Solitude
Recently I've been reading, No Man Is an Island, by Thomas Merton. He was a Trappist Monk, so he knew a little about solitude. I like the sound of the word so I looked up the definition to set it in my mind, making sure I meant what he meant when he used the word. I feel certain he knew what the word meant and didn't just think he did. He wrote somewhere around seventy books. That's not really a big deal since there are people who write that many books and say nothing worth the life of a tree. Merton, on the other hand, had something to say that I think a tree might have been willing to sacrifice itself to help convey to others. Pardon me for digressing a bit here, but I love trees. It pains me to see a tree cut down, especially an old tree. Trees are patient and harmless. I'd like to say kind but it may make it sound to some as if I'm anthropomorphizing trees. Trees are not human. That's probably what makes them naturally harmless. They provide so much to us and ask so little in return. Another nonhuman aspect of their nature. The quality of the air we breath is increased because of trees. They stand there and watch us scurry about like the little idiots we are. We cut them down while they remain mute and patient until the last bit of life is taken from them. It's spring here. The trees are beginning to clothe themselves in green. I like to look at them. I like to listen to them. They have gentle voices. We share 70% identical DNA with oak trees. I don't know. It's just wild to think about that.

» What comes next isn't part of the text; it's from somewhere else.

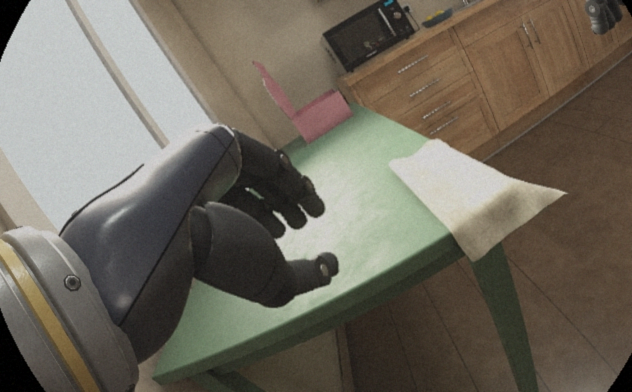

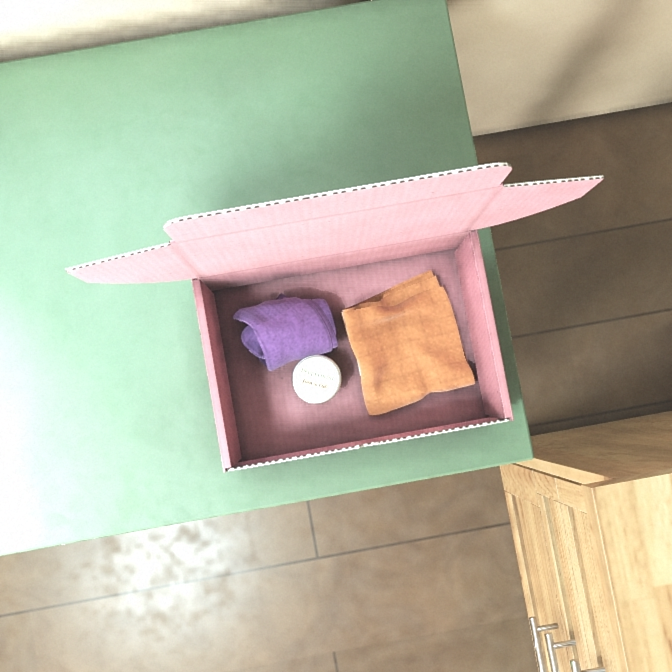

Solitude comes from the Latin solitudo, from solus 'alone.' The dictionary defines solitude as the state or situation of being alone. Through the years I've heard many people complain about being lonely. Being lonely is different from being alone. Even the dictionary knows the difference, but since people don't usually read a dictionary, especially when they think they know the meaning of a word, I'm going to share with you the definition. Lonely is sad because one has no friends or company. When I think of solitude I don't feel the least bit sad. I feel exhilarated, uplifted, at peace and oddly, secure. After reading that one might wonder what kind of friends or company I've had in the past. Same as you've had probably. Some good, some not so much. Merton wrote in one of his Journals:
A Preference for the Chant of Frogs
Warmer. Rain in the night. Frogs again. At first the waterhole (four feet long at most) had one frog or two. Now they are a small nation, loud in the night. The innocent nation, chanting blissfully in praise of the spring rain. Last evening I pruned a few little trees--including the beeches I had planted.
Today I have to go down to see Fr. Vernon Robertson, who evidently wants me to get involved in something--and I will try not to. He has been pestering me to come to Louisville to give a talk at Bellarmine College. And this is confirming me in my resolution to keep out of all that.
Almost every day I have to write a letter to someone refusing an invitation to attend a conference, or a workshop, or to give talks on the contemplative life, or poetry, etc. I can see more and more clearly how for me this would be a sheer waste, a Pascalian diversion, participation in a common delusion. (For others, no: they have the grace and mission to go around talking.) For me what matters is silence, meditation--and writing: but writing is secondary. To willingly and deliberately abandon this to go out and talk would be stupidity--for me. And for others, retirement into my kind of solitude would be equally stupid. They could not do it--and I could not do what they do.
No one bothers me with invitations anymore, especially since I've found this place of solitude. It's palpable. I was reading the above passage from Merton's Journal to a friend. He said, "It sounds like you." I live like a monk. It's a wonderful life for me because I do it easily, happily, peacefully and even eagerly. I must go out to buy a part to fix a leak under the sink in the laundry room. It would take me less time to do it than it does to prepare myself for the excursion. Solitude is sweet.